The thought was that you only needed one set of blocking patterns to handle an entire country dialing plan. That same 9.1[2-9]XX[2-9]XXXXXX that blocked LD calls in Minnesota would work equally well for users in California, Kentucky, etc. It was intended to minimize the overall configuration needed.
But with +E.164 patterns this starts to break down. These blocking patterns that provide Class of Service can no longer be applied globally when it comes to E.164 because they are source specific (i.e. the context of the call matters). Take a look at this same E.164 pattern and see what I mean:
- +1651XXXXXXX in Minneapolis, MN blocks Local calls
- +1651XXXXXXX in Chicago, IL blocks Long Distance calls
- +1651XXXXXXX in Germany blocks International calls
Once deciding to allow users to dial E.164 patterns our entire Class of Service design breaks down. We’d need to individually create blocking patterns at every geographic location based on their local, LD and Intl patterns.
What’s the alternative? A single CSS. That single CSS should have:
- Route Patterns that are ONLY in +E.164 format
- All other patterns are Translation patterns that Globalize to +E.164 format
In this way we create translation patterns that allow all of the end user dialing habits, globalize those varied dialing habits to a standard E.164 number and then provide class of service based on the E.164 patterns.
Here are two examples:
In the first we have an end user that dialed 9 608 298 1100. Looking at the translation patterns in that LD partition you can see that they also could have dialed 9 1 608 298 1100 or +1 608 298 1100 and the end result would be the same. We expand to E.164, use the Originating CSS option on the translation and try again, but now we match the +E.164 Route Pattern.
In the second example we see a CSS that only provides Local calling from Minneapolis. We still match the same translation pattern for this call and expand to an E.164 number. But now when we loop back around there is no matching pattern for the +16082981100 number. There is access to the local area code +1763XXXXXXX, but no long distance area codes.
One benefit of this is that toll fraud patterns like 1-900 numbers only need to be defined once as +E.164 blocking patterns. No matter how a user tries to dial (with PSTN Access Code, with/without 1, etc.) the only Route Pattern that will match and potentially provide PSTN access is the single blocking pattern.

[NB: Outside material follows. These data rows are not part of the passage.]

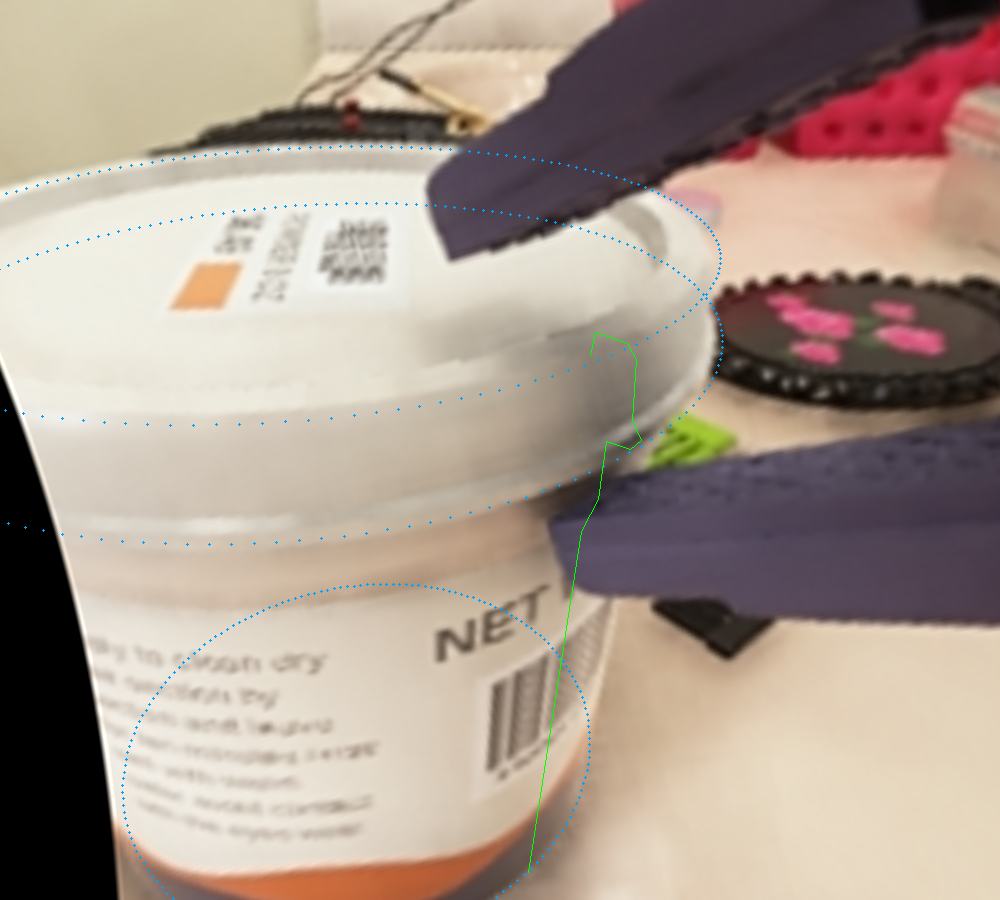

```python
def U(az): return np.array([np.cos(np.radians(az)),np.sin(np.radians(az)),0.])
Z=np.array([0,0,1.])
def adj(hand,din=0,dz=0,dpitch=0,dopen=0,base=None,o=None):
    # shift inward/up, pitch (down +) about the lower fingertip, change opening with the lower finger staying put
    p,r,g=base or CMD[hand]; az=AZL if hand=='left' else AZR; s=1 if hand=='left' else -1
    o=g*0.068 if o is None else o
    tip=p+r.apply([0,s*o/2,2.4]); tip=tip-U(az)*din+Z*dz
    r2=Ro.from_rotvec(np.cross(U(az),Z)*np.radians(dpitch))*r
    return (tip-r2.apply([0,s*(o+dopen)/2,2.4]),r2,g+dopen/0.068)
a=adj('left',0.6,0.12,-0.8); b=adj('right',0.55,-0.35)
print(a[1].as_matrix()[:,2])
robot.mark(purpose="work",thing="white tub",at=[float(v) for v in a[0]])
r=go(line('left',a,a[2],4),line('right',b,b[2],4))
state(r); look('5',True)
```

What are some other benefits of this Single CSS approach?
- There are places we can’t apply a Device/Line approach because CUCM only allows one CSS
- Call Forward CSS’s (except CFwdAll)
- Rerouting and Out-of-dialog CSS’s
- Integrations (SIP Trunks to 3rd party systems, Expressway, etc.)
- Device/Line is complicated and confusing. It’s second nature for most voice engineers now, but new engineers and customers who rarely touch the Call Routing config in CUCM have trouble following the “resultant CSS” to know what access a phone truly has. A single CSS is easier to troubleshoot.

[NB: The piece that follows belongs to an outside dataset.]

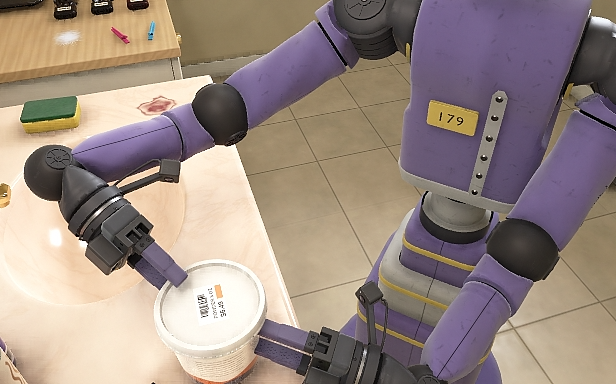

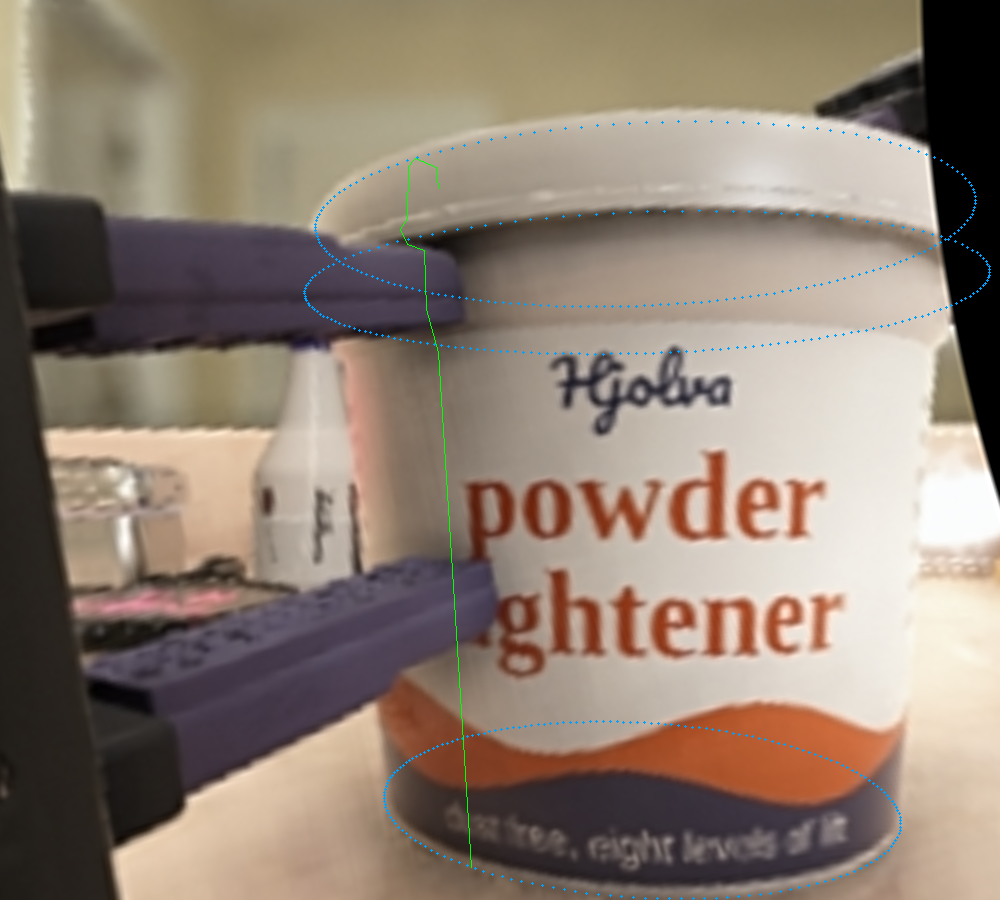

- No need to create exact match blocking patterns for Line CSS’s for every pattern created and added to a Device CSS. Let’s face it, the system might be perfect on First Day of Service, but come back a year or two later and I guarantee there are toll fraud holes in that Device/Line design from admins inadvertently creating new patterns and not creating a partner exact match blocking pattern for all of the Line CSS’s.
Where should we apply this single CSS? The Device or the Line? Choose carefully for your design.
- If applied to the Device it is changed by Device Mobility and Extension Mobility
- If applied to the Line it follows that user when roaming.
This isn’t a one size fits all scenario, but I’ve found this approach to work well.
- Apply a single CSS to the Line only.
- Apply Emergency (911) patterns to the Device since emergency calls should be location-specific rather than user-specific. But do so via each Device Pool’s Device Mobility CSS. Even if you are not using Device Mobility this CSS will still apply to the phone and keeps extra config off of the phone. It also means it’s less likely admins will forget to set it and cause an issue with emergency calling.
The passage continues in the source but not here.